Nissan said it will use self-driving software developed by Wayve to beef up its advanced driver assistance system starting in 2027, a landmark deal for the buzzy UK startup that has raised more than $1.3 billion from Nvidia, Microsoft, SoftBank Group, and Uber.
Nissan will integrate Wayve’s software as well as sensors, including lidar from an undisclosed supplier, into its ADAS system known as ProPilot. The Japanese automaker said the system will set a “new standard for autonomous driving with advanced collision avoidance capability.”

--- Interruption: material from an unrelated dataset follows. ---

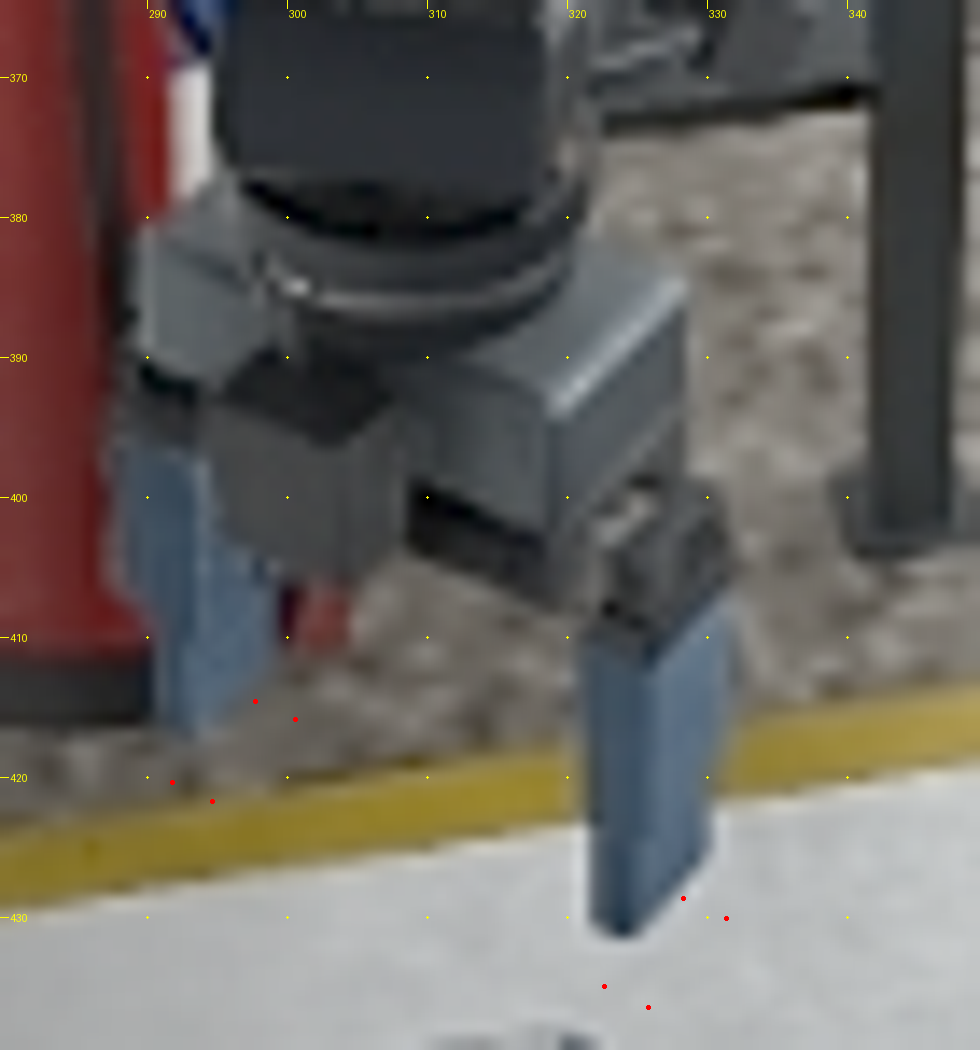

Nissan said the system being developed for mass production by 2027 will be a Level 2 system operating under driver supervision. Nissan didn’t disclose which models the system would be available in. Level 2, as defined by the Society of Automotive Engineers, means the system can automate multiple driving tasks such as steering and braking, but still requires a driver to maintain control at all times.
Wayve, which launched in 2017, has garnered attention and investors for its automated driving system, which is self-learning versus rules-based, similar to Tesla’s approach. Wayve has developed its end-to-end data-driven learning approach for “eyes on” assisted driving and an “eyes off” fully automated driving system.
Unlike Tesla, Wayve plans to sell its “Embodied AI” to automakers and other tech companies.
Wayve’s self-learning approach is seen as particularly appealing to automakers because it’s not reliant on specific sensors or HD maps. This means Wayve’s system can work with existing sensors like cameras and radar. The automated driving software captures data from those sensors, which directly informs the driving decisions of the system.
And while the startup’s development fleet uses Nvidia’s Orin system-on-chip, co-founder and CEO Alex Kendall has said the software can run on whatever GPU its OEM partners already have in their vehicles.
All of this translates to software that’s cheap to run and used in advanced driver-assistance systems, robotaxis, and even robotics, Kendall said last month at Nvidia’s GTC conference.
Nissan spokesperson Shiro Nagai noted in an email that Wayve’s Embodied AI foundation model, a large-scale end-to-end AI trained on vast amounts of real-world driving data, allows the software to adapt across different environments and vehicle platforms.
“Leveraging Nissan’s technology and Wayve’s AI, we are confident it will allow future Nissan vehicles to closely replicate the judgment and actions of a careful and competent human driver in complex driving scenarios,” Nagai said.